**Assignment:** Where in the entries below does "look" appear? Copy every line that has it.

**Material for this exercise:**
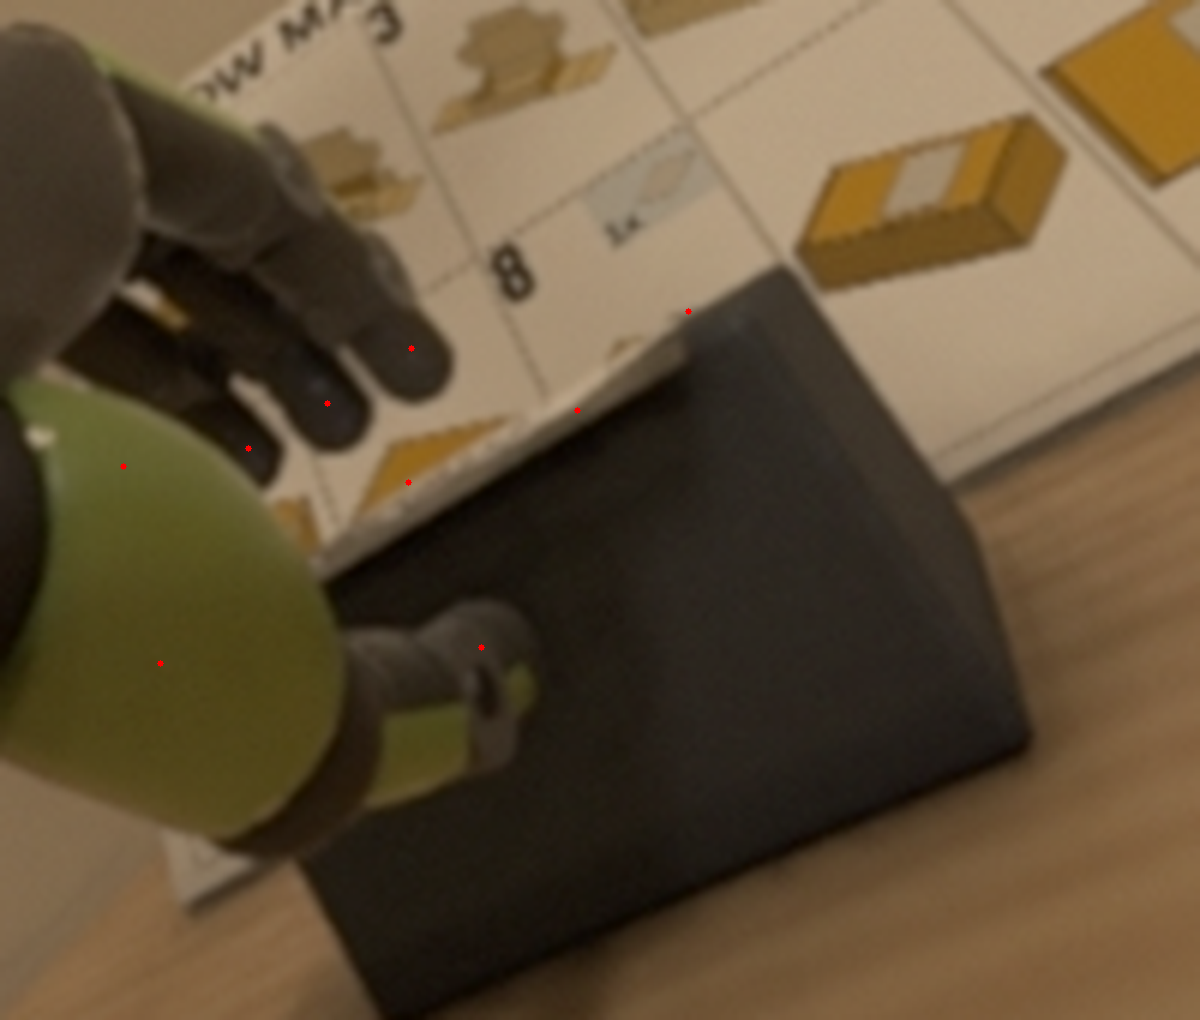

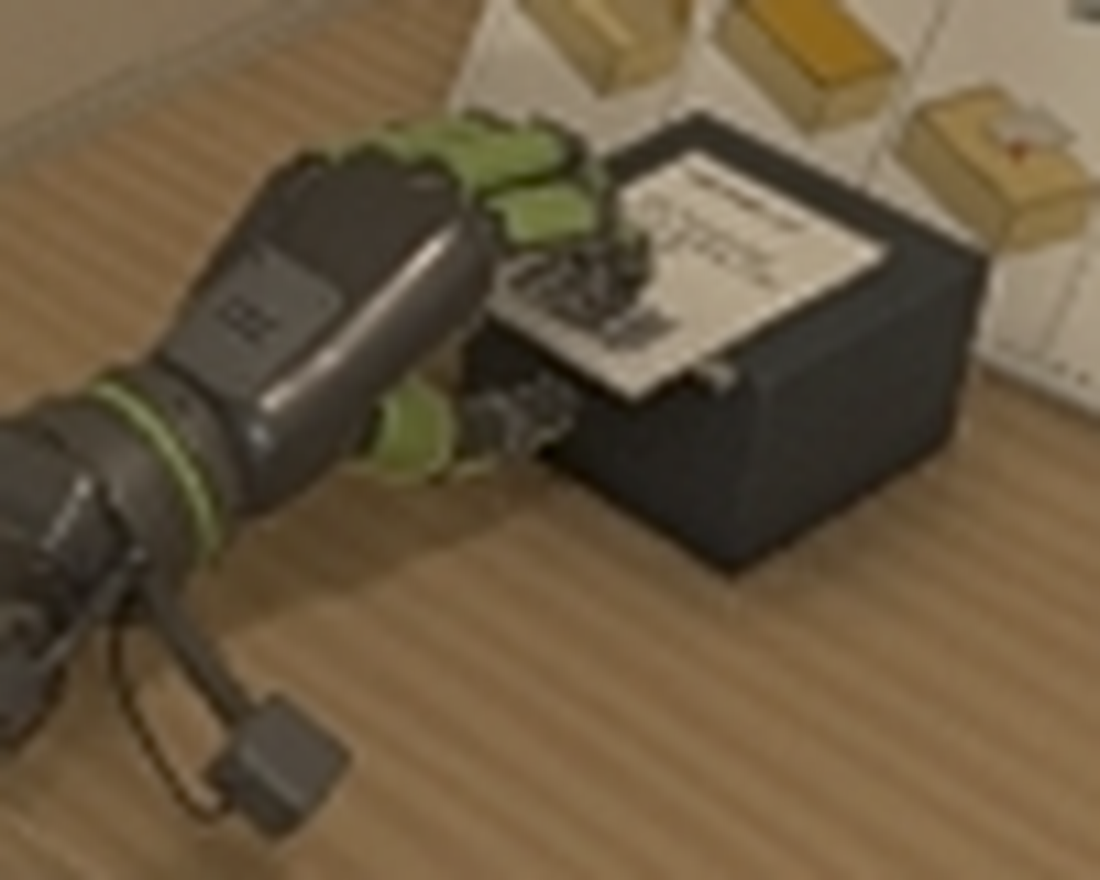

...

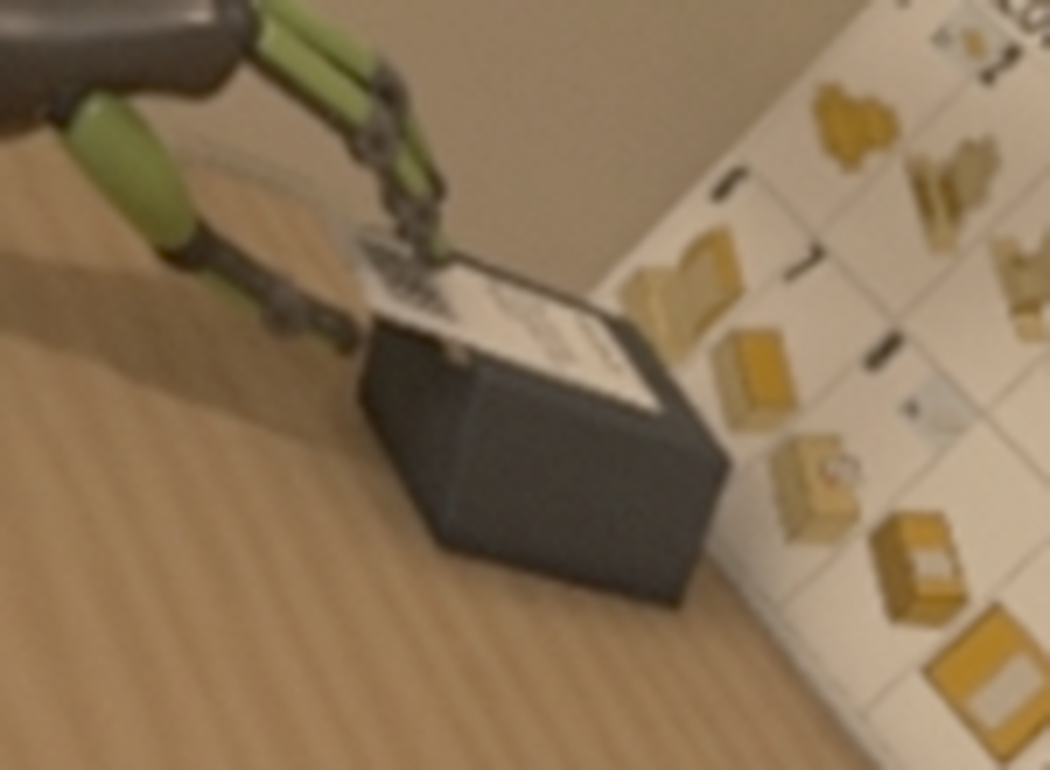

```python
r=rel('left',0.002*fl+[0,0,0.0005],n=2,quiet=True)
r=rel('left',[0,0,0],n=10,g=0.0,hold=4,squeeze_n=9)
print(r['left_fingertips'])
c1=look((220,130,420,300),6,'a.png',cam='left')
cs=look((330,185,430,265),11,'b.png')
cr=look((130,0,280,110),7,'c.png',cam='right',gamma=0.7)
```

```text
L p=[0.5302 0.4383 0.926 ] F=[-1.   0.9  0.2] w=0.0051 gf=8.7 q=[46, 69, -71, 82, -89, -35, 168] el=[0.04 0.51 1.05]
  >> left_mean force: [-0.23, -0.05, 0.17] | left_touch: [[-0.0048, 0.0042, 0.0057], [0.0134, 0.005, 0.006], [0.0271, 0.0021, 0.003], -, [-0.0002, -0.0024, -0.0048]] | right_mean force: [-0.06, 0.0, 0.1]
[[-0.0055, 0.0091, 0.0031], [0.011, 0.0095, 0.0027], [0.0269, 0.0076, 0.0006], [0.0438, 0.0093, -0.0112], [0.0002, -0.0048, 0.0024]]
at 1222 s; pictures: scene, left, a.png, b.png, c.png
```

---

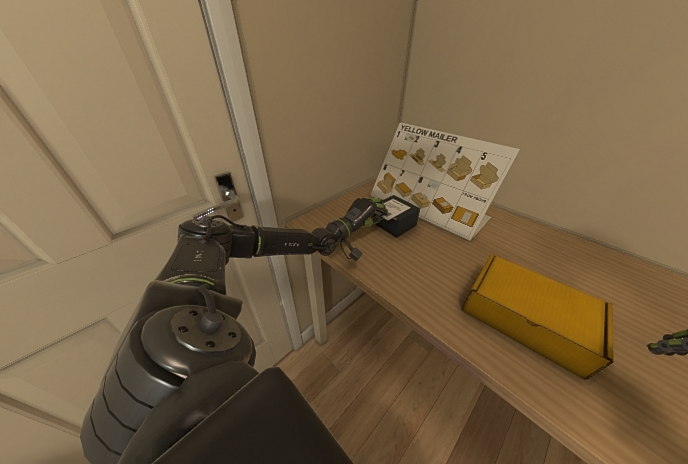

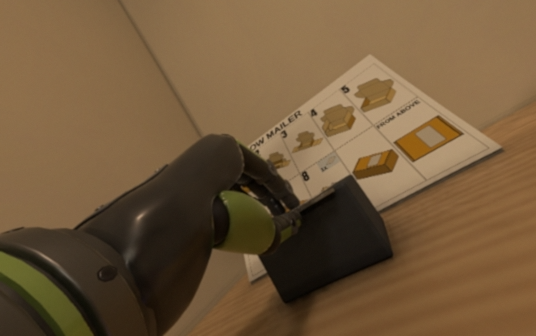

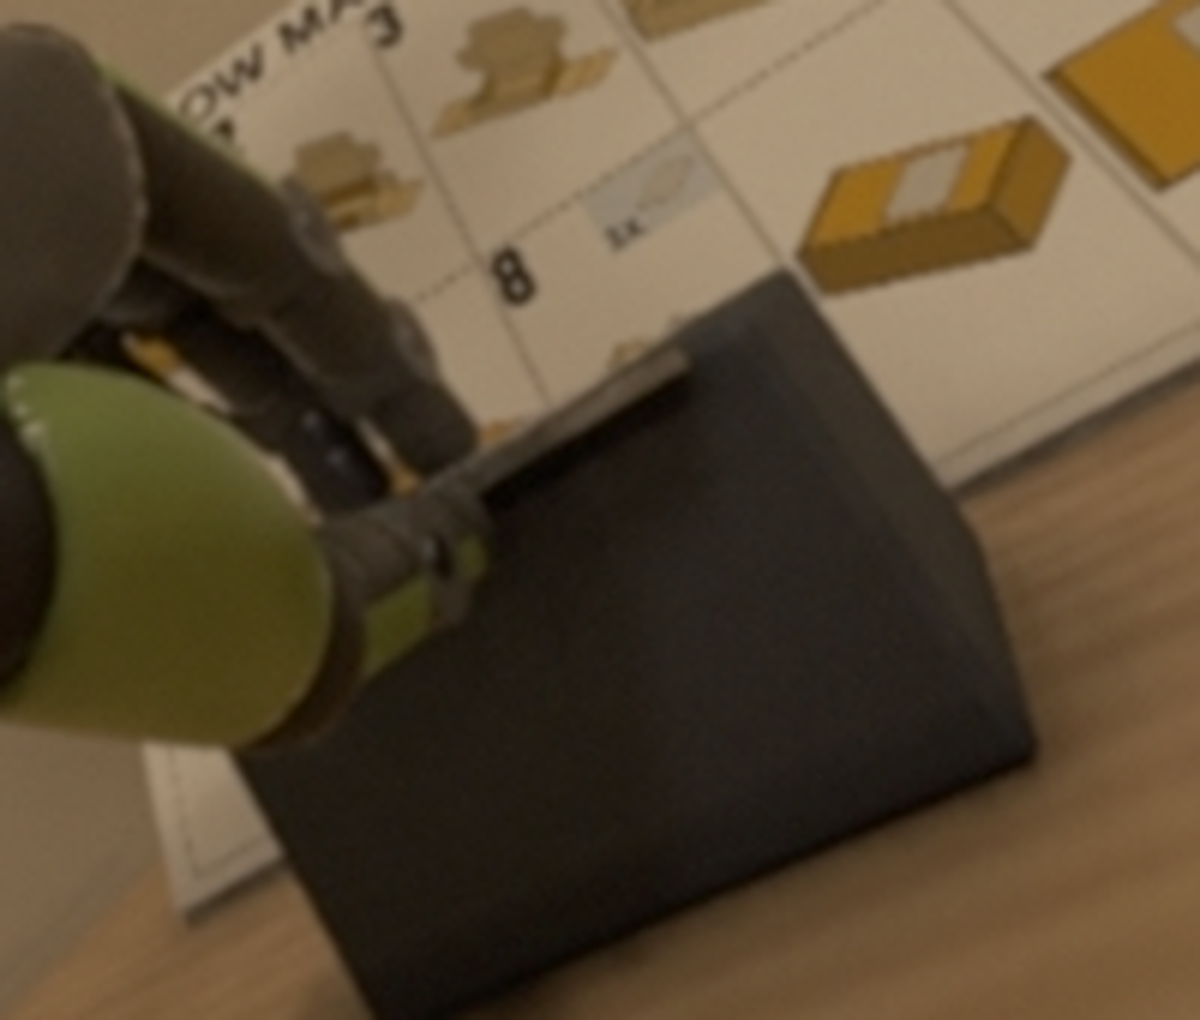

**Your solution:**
c1=look((220,130,420,300),6,'a.png',cam='left')
cs=look((330,185,430,265),11,'b.png')
cr=look((130,0,280,110),7,'c.png',cam='right',gamma=0.7)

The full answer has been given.